Image construction basis
If the lifeline represents an object, it represents a character. Leave the instance name blank to represent an anonymous, unnamed instance.
Messages are shown by horizontal arrows with the name of the message, solid arrows represent synchronous calls, and open arrows represent asynchronous messages. Dotted lines represent reply messages. If the caller sends a synchronous message, it must wait until the message is completed before proceeding to the next step; if it sends an asynchronous message, it can continue its processing without waiting for a response. Asynchronous calls are common in multi-threaded applications, event-driven applications, and message-based middleware.

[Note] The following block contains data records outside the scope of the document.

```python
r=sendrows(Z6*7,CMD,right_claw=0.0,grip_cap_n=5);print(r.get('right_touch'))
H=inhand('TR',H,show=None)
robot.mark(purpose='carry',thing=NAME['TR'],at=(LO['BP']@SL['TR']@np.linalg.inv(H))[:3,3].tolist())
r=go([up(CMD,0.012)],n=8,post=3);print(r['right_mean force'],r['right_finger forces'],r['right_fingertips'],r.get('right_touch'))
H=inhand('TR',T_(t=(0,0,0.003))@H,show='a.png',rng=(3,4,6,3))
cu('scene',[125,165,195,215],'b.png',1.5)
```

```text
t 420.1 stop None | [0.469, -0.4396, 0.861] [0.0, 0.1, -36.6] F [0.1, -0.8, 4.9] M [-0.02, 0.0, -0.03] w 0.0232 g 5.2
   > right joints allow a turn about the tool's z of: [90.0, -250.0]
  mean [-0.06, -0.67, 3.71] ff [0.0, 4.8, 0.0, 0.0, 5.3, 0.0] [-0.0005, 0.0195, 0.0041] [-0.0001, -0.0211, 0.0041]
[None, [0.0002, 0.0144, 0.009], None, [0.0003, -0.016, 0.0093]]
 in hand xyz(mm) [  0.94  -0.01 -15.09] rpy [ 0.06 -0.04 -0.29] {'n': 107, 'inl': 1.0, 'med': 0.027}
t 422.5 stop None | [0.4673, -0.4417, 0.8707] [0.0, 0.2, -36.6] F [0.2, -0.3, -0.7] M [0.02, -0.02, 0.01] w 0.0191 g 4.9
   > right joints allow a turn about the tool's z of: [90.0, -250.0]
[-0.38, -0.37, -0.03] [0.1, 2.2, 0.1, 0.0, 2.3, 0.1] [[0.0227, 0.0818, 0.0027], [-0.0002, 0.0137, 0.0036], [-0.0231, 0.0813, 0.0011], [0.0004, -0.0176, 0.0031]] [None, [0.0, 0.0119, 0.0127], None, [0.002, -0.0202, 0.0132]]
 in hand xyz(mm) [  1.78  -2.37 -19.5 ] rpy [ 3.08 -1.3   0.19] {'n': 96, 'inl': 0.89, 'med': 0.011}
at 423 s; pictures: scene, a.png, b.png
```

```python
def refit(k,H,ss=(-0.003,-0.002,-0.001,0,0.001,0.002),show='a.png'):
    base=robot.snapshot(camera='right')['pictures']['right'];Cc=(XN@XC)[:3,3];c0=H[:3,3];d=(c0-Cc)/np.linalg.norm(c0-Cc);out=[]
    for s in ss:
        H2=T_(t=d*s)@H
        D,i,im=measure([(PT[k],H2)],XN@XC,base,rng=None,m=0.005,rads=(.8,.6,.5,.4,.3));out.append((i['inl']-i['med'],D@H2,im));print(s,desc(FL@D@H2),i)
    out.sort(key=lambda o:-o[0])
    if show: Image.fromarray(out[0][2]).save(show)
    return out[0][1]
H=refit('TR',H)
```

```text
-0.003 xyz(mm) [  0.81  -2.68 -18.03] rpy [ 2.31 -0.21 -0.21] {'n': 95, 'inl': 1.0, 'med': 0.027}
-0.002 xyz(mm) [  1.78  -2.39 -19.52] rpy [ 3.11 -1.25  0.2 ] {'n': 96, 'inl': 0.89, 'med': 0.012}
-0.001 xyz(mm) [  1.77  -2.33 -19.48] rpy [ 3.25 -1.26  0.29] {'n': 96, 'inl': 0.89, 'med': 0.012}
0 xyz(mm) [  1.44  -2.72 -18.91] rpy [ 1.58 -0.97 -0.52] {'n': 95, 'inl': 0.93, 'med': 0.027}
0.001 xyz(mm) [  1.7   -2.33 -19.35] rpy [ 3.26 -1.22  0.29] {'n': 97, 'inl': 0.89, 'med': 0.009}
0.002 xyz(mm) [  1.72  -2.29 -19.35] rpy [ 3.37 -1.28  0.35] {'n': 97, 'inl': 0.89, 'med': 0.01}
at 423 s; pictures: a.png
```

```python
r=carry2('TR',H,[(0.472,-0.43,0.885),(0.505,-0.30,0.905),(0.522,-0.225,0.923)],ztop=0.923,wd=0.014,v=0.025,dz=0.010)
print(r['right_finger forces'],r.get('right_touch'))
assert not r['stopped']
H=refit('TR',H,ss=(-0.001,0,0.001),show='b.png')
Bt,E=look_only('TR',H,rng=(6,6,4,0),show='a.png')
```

Advanced interactive snippets
The startup box or method call box is an opaque rectangle drawn on the lifeline, which represents the process executed according to the message. If an object is destroyed (removed from memory), an X is drawn below the lifeline, and no dotted line is drawn below it. This should be triggered by some message, either from the object itself, or a call from another object.
UML has made important improvements to the capabilities of sequence diagrams. These improvements are based on the concept of interaction fragments, which represent smaller parts within a closed interaction and can represent parallel execution, conditional branches, and optional interactions.
Understand the necessity of sequence diagrams
With the continuous advancement of information technology and the evolution of use cases, the application of system sequence diagrams has become increasingly widespread. They are not only communication tools between technicians, but also the key to understanding how the system operates, helping developers, users and management to reach a consensus. Facing increasingly complex system structures, should we rethink how to use these graphical tools to better understand and develop our software products?